Данные разведки оказались верны, но несколько преждевременны. Речь не о тех многочисленных «русских Рэмбо», которые, отгуляв законный дембель, схватывались и еще будут схватываться с рэкетом, мафией и прочими «пузырями земли». В одной из лучших антимилитаристских картин столетия — «Великой иллюзии» — Жан Ренуар объяснил, что на батальном полотне участники разделены не вертикально, но по горизонтали. Наши войны снова выставили восходящие границы. Герой «Афганского излома», например, вдоволь испив вражеской кровушки, вдруг ни с того ни с сего ощущал тяжесть «слезинки младенца» и добровольно поворачивался спиной к неминуемой пуле. И наоборот, русский пацанчик из «Кавказского пленника» не получал эту пулю от горского аксакала. Напомню, что в финале «Великой иллюзии» похожий выстрел не звучит, потому что беглецы формально уже по ту сторону границы с нейтральной Швейцарией. Социальный рубеж оказывается надежным аналогом людской этики — зачем в самом деле убивать, когда жертва находится под юрисдикцией другого государства и другого закона?
Наши пули, как и прежде, летят от сердца к сердцу.
И — от земли к небесам.
Спасшиеся от свинца все равно штурмуют готические бастионы, между которыми если нет пролитой крови, есть кровное родство, уклад, традиция, нечто имперсональное и непреодолимое. В «Мусульманине» Владимира Хотиненко бывший военнопленный сталкивается с тупой вендеттой внутри собственной семьи — ему и в самом деле было бы лучше сдохнуть, чем обратиться в иную веру. В «Брате» Алексея Балабанова голос непролитой братской крови звучит громче выстрелов наемных убийц, предательства и вероломства. Поразительно, но ставший киллером писаришка может по праву претендовать на первооткрытие нового героизма в нашем кино. Преодолев горизонтальные условности, вооружившись обрезом и пачкой добытых чужой смертью баксов, он стоит по ту сторону любой этики — социальной, гражданской, даже профессиональной. Он пощадил брата-предателя. Стало быть, остановился у той черты, которая поднимается над земными законами и уходит куда-то выше.

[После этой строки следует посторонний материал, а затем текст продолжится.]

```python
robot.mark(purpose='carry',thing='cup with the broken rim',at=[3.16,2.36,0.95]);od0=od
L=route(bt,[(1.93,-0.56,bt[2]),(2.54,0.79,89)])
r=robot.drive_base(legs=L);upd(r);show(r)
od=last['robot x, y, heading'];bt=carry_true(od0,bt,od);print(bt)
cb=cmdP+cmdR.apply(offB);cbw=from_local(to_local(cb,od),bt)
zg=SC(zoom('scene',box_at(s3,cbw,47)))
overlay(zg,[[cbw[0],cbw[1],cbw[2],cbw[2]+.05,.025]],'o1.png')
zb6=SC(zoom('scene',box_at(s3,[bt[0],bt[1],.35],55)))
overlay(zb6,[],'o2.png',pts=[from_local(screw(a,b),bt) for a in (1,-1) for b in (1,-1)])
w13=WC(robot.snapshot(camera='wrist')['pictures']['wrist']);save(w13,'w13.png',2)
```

Куда выше? В праздничные весенние дни, когда вся страна трясет стариной между 1 мая и Днем Победы, ОРТ запустило премьерный показ «Трагедии века» — нового суперколосса Юрия Озерова, трактующего минувшую войну в масштабах карты Генерального штаба.
Значит ли это, что нас обманывают и вместо настоящего отражения опять подсовывают липового двойника? Видимо, нет.
Потому что, глядя в зеркало, человеку обмануться легко. Но в амальгаме войны, смерти и насилия кинематограф все еще видит правду.